But we (service providers) don't own the Linux machines which will be
connecting to this, therefore we are not exporting it as NFS (host-based
security) as this would compromise security. (User-A on their Linux
box
could 'su' to root and then 'su' again to User-B and see User-B files...
this would be bad.)
So we are trying to set things up so that the users can use CIFS (which
is user-based security). So we have set the qtree mixed mode and
made
it a CIFS share on the filer. So far, so good.
Overall: UNIX users on UNIX clients to UNIX-filesystems on filer, but
having to use CIFS rather than NFS as the protocol.

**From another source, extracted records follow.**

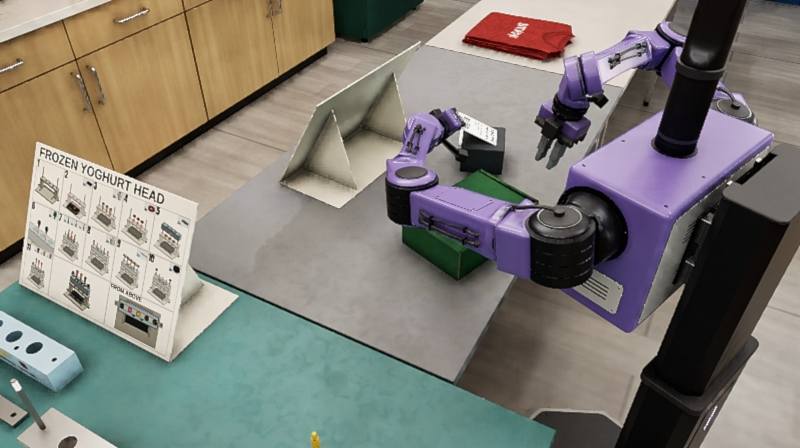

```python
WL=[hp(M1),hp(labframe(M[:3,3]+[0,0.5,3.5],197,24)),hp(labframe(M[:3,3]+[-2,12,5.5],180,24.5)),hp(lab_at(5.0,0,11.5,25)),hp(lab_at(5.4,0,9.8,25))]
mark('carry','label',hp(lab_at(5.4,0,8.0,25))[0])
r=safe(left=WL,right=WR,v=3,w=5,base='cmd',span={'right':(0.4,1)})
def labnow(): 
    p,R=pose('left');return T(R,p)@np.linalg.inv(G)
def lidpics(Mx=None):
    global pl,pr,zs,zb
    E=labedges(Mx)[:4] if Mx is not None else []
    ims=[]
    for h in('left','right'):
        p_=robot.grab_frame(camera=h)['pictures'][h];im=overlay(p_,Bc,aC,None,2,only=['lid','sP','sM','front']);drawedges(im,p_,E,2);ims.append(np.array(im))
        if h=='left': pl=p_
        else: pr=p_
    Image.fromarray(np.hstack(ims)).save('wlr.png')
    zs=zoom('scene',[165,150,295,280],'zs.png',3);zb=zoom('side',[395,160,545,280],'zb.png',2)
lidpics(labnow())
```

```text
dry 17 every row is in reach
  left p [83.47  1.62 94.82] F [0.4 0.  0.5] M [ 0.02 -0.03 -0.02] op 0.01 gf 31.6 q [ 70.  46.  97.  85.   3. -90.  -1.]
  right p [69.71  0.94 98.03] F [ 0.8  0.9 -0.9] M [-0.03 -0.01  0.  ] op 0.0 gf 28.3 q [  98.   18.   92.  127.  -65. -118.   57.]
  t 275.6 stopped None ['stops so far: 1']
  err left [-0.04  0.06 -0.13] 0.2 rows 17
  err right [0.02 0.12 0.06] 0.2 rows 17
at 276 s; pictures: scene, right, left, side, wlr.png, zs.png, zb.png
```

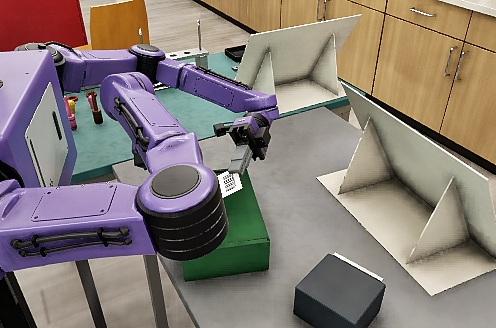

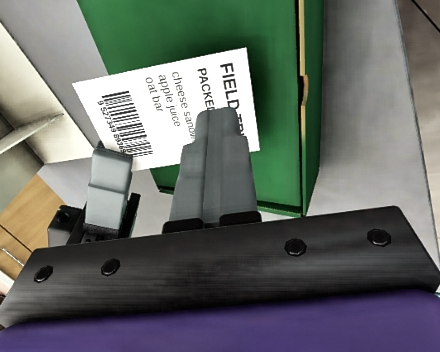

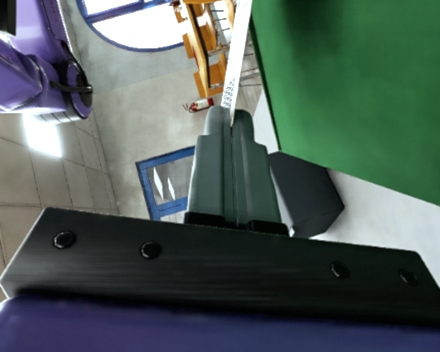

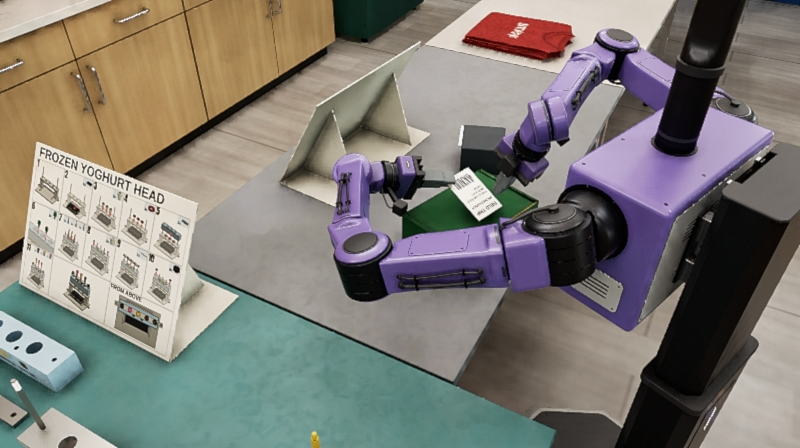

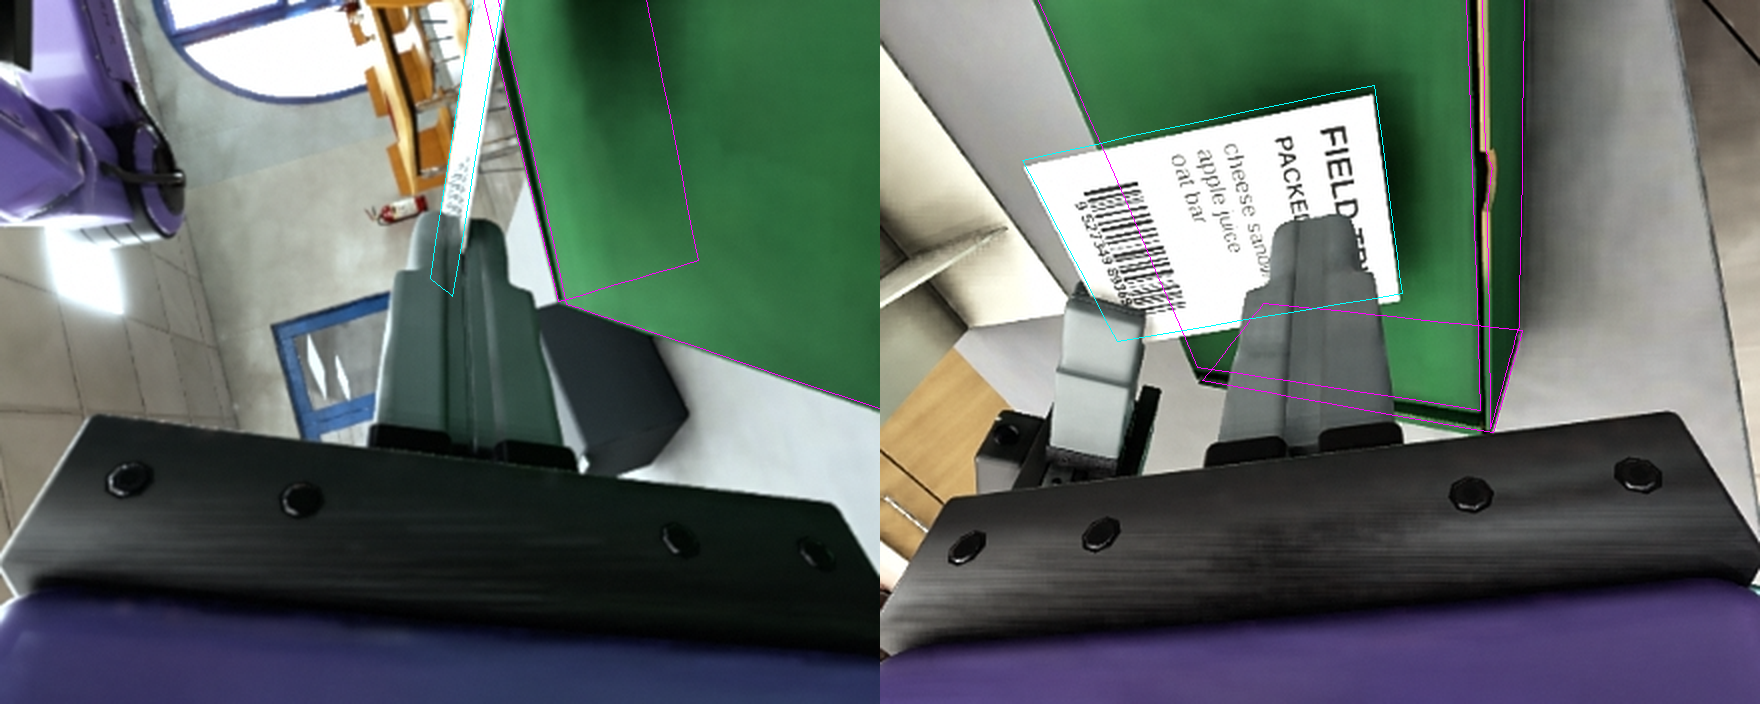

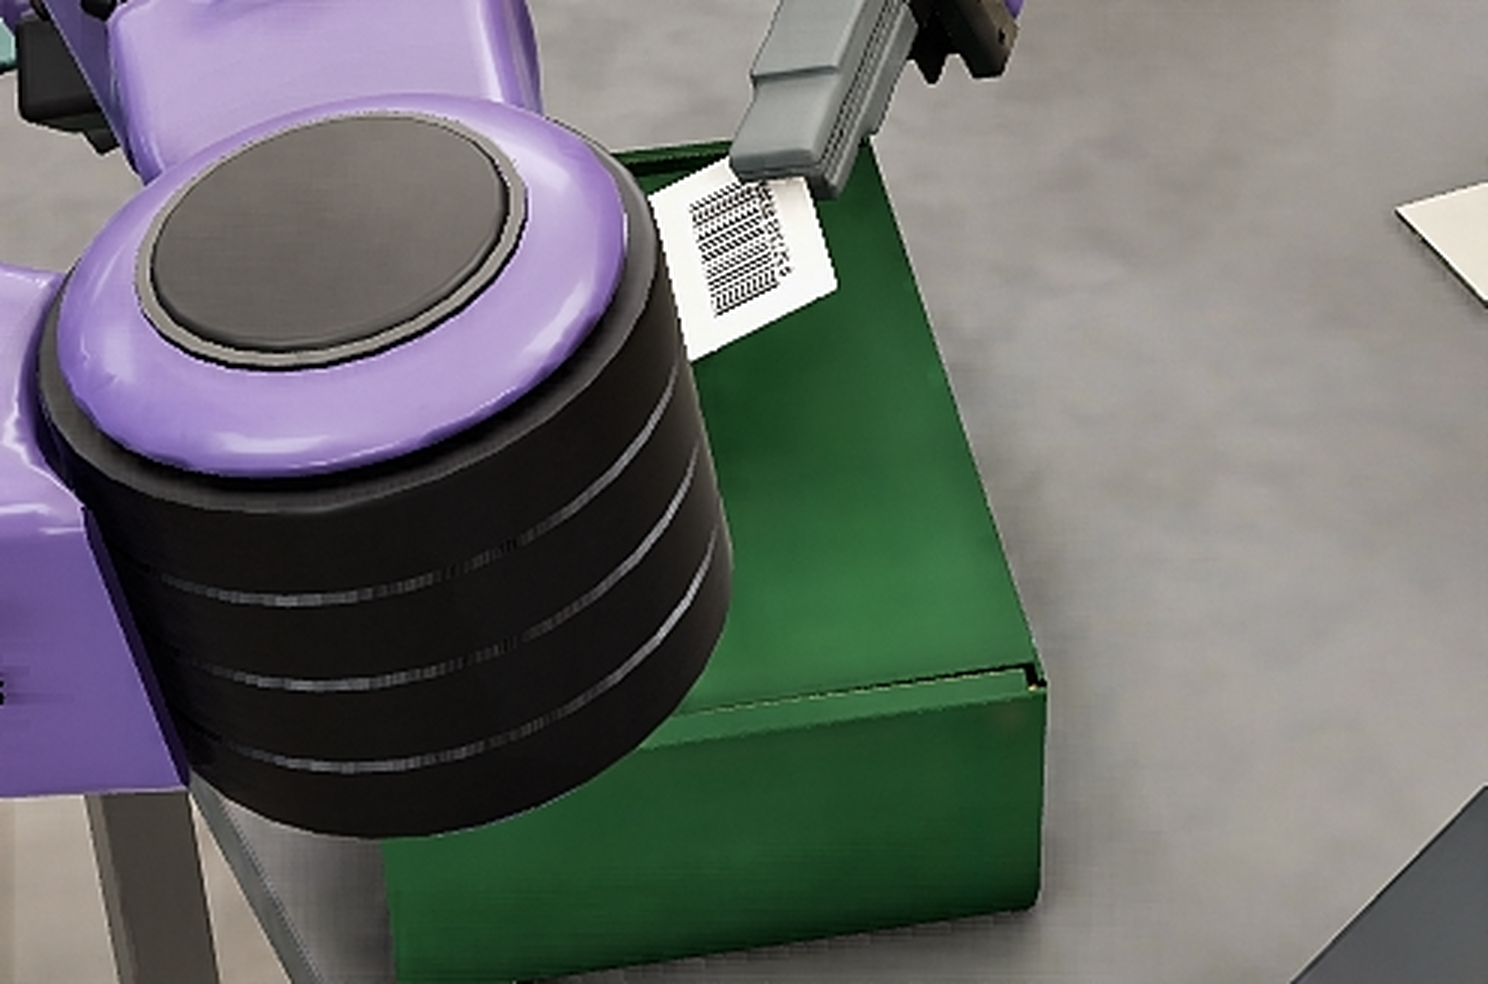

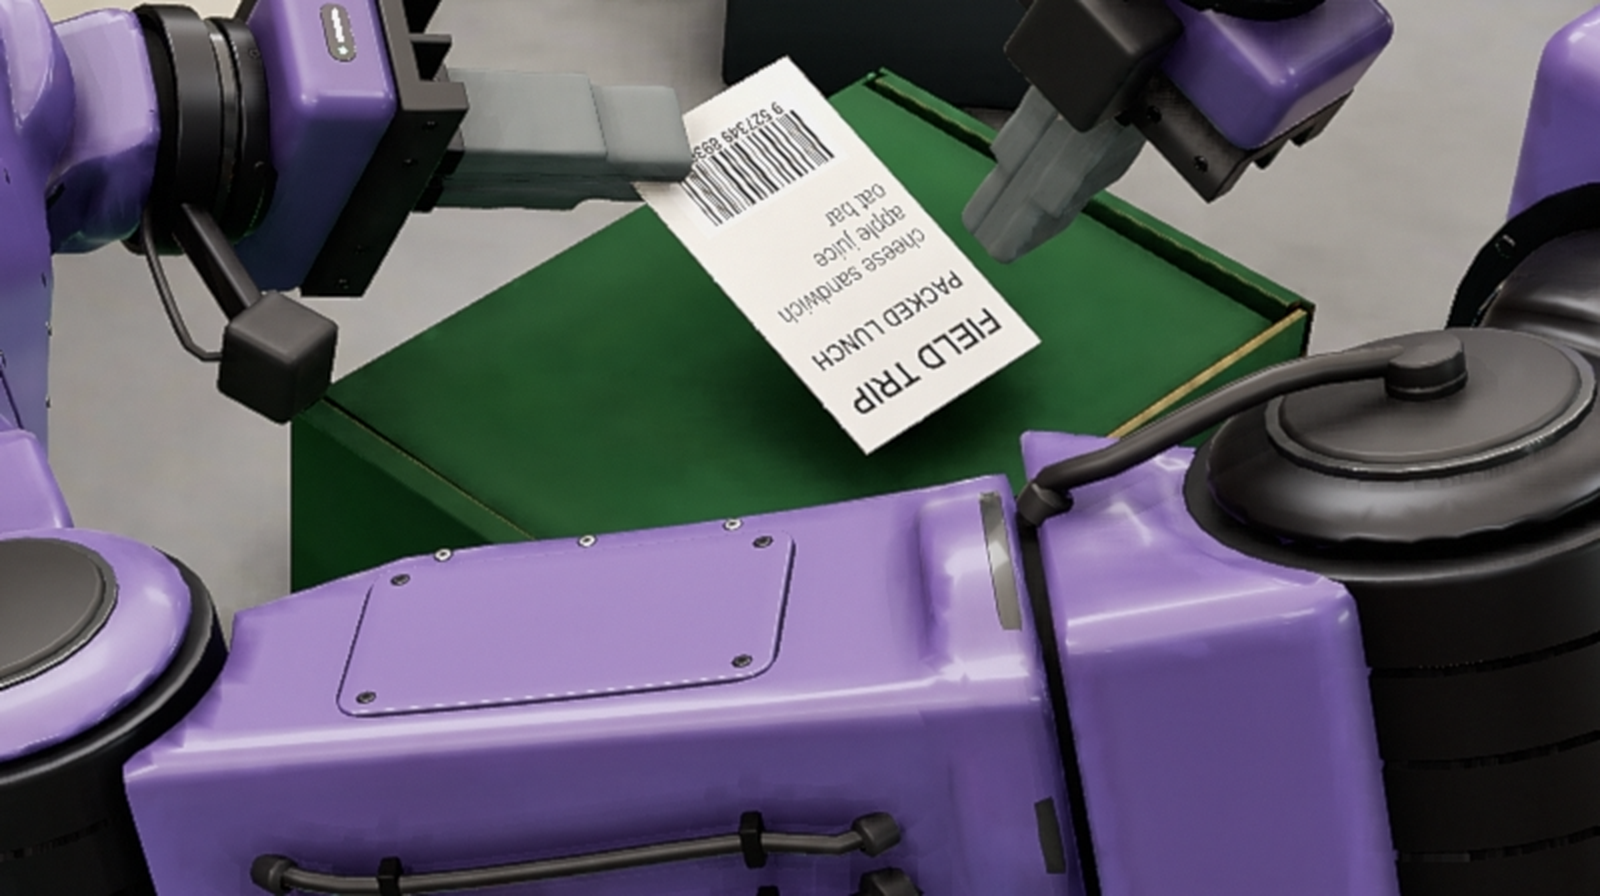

When a user on their Linux client does:
/sbin/mount.cifs //filer/qtree /local/mountpoint
what they see is that all file ownerships are apparently their own (even
though this level shows the directory of self-owned subdirectories) and
that all permissions appear as 777 (rwxrwxrwx). The actual workings
seem to be OK, but the appearance is less than desirable.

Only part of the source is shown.